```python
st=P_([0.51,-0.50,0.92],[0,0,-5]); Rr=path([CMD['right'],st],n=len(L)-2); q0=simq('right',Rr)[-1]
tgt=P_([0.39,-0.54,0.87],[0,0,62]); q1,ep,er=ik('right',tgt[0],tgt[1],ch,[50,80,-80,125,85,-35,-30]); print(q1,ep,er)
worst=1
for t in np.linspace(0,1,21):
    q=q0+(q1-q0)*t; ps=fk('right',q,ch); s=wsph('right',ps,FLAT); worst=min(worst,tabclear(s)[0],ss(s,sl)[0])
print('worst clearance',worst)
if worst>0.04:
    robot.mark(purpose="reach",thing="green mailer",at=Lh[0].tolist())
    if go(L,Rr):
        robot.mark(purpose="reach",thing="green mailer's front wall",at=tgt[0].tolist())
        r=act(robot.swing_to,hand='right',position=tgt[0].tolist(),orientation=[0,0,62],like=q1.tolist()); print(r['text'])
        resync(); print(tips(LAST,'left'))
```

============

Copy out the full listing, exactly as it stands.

```python
st=P_([0.51,-0.50,0.92],[0,0,-5]); Rr=path([CMD['right'],st],n=len(L)-2); q0=simq('right',Rr)[-1]
tgt=P_([0.39,-0.54,0.87],[0,0,62]); q1,ep,er=ik('right',tgt[0],tgt[1],ch,[50,80,-80,125,85,-35,-30]); print(q1,ep,er)
worst=1
for t in np.linspace(0,1,21):
    q=q0+(q1-q0)*t; ps=fk('right',q,ch); s=wsph('right',ps,FLAT); worst=min(worst,tabclear(s)[0],ss(s,sl)[0])
print('worst clearance',worst)
if worst>0.04:
    robot.mark(purpose="reach",thing="green mailer",at=Lh[0].tolist())
    if go(L,Rr):
        robot.mark(purpose="reach",thing="green mailer's front wall",at=tgt[0].tolist())
        r=act(robot.swing_to,hand='right',position=tgt[0].tolist(),orientation=[0,0,62],like=q1.tolist()); print(r['text'])
        resync(); print(tips(LAST,'left'))
```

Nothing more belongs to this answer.